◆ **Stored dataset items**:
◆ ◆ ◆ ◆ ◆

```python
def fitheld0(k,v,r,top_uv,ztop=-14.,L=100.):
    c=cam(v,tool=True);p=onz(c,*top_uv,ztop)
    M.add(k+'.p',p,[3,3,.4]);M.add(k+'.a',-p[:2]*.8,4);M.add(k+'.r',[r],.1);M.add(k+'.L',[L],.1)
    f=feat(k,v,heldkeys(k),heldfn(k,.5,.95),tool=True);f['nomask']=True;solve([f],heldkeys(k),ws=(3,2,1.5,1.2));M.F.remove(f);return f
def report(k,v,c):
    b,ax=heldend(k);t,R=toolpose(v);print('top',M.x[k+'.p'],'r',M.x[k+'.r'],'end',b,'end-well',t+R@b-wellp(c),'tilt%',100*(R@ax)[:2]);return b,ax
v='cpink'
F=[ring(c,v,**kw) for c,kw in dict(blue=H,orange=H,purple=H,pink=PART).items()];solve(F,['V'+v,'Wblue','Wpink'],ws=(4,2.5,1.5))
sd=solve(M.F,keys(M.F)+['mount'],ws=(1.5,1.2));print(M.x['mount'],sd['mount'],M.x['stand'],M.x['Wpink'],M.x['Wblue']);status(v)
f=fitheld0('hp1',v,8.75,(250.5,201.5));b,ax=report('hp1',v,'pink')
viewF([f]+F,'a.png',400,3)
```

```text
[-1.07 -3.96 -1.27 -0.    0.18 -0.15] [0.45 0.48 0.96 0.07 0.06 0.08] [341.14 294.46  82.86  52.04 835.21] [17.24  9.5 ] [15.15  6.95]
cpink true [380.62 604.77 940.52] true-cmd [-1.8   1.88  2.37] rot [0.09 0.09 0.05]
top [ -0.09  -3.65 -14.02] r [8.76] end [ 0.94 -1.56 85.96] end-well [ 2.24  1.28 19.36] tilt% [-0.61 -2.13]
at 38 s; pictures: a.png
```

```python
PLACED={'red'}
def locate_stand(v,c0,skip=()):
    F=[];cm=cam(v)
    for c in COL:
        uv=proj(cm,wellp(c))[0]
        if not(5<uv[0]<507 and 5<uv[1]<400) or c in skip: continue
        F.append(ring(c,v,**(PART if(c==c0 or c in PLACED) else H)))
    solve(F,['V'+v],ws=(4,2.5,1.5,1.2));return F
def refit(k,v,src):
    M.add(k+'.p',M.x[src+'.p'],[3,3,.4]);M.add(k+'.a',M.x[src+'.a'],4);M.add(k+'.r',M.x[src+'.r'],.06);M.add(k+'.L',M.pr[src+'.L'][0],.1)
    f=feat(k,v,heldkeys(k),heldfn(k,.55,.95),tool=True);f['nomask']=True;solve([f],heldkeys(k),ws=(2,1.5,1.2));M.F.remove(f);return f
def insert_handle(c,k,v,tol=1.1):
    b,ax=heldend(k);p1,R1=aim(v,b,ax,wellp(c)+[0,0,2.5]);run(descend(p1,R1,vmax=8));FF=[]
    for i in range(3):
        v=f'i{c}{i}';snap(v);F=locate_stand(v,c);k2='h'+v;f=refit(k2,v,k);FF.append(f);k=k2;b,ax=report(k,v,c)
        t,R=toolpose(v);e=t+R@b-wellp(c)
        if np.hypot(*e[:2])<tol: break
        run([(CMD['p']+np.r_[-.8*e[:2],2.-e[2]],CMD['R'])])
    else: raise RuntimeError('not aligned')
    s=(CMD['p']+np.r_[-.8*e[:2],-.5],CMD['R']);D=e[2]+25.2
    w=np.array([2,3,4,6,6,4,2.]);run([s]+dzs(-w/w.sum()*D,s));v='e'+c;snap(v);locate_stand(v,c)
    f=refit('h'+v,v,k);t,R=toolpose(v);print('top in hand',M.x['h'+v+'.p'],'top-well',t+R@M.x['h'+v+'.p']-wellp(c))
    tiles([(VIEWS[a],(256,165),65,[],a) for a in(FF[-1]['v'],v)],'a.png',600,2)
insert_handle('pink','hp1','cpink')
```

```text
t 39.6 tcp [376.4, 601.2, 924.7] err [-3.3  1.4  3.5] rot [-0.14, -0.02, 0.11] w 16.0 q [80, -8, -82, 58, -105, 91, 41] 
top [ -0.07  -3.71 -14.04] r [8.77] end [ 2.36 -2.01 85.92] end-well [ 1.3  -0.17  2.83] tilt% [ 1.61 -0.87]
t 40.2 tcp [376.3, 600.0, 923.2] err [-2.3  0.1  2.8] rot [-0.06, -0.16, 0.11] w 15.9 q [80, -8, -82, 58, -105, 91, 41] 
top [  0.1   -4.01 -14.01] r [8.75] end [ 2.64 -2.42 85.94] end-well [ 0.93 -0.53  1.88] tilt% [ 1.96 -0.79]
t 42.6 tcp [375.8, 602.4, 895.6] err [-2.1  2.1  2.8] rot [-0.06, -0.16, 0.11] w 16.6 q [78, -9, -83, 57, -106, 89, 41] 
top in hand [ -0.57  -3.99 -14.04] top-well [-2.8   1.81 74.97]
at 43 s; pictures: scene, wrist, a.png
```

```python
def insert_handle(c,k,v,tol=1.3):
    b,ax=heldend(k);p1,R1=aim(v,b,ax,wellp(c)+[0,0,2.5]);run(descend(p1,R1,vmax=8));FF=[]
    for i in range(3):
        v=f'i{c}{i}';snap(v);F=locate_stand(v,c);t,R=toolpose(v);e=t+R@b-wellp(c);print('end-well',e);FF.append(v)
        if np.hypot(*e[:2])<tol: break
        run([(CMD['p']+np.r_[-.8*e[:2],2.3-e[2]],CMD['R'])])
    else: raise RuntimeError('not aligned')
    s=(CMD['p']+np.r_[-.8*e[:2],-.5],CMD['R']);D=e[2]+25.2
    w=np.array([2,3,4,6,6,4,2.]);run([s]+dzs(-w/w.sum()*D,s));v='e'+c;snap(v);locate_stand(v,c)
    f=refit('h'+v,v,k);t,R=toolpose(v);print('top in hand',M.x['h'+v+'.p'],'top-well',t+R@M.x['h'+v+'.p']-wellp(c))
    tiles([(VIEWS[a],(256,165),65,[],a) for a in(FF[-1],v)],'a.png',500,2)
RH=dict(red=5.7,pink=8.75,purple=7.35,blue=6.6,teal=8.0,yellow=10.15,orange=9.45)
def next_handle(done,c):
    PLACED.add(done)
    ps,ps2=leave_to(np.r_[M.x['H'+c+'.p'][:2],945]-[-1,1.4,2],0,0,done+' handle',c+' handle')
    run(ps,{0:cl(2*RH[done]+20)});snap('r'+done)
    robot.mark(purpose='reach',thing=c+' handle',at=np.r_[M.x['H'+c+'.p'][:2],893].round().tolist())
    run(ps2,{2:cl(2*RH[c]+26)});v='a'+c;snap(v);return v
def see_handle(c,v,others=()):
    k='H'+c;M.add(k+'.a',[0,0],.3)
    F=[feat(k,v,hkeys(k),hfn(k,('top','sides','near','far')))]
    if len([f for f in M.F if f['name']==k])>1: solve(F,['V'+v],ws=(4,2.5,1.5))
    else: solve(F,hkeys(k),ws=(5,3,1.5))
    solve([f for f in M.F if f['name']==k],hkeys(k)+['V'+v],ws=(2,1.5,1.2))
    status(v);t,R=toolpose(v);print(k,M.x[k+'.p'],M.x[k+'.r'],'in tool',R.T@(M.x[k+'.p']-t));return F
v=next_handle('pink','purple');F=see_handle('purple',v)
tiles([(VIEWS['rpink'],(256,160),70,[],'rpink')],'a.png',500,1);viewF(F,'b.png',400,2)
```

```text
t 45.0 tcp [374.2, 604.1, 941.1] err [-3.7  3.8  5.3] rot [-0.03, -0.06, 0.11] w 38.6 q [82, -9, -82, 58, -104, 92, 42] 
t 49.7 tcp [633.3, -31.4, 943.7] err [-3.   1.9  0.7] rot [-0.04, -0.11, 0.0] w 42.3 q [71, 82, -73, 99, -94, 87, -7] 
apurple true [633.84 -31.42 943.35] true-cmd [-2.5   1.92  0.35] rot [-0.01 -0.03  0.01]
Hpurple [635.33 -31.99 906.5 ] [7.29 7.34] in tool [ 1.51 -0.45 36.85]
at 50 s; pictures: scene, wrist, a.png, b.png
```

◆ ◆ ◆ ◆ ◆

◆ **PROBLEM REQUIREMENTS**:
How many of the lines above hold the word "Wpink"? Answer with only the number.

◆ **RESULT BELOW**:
2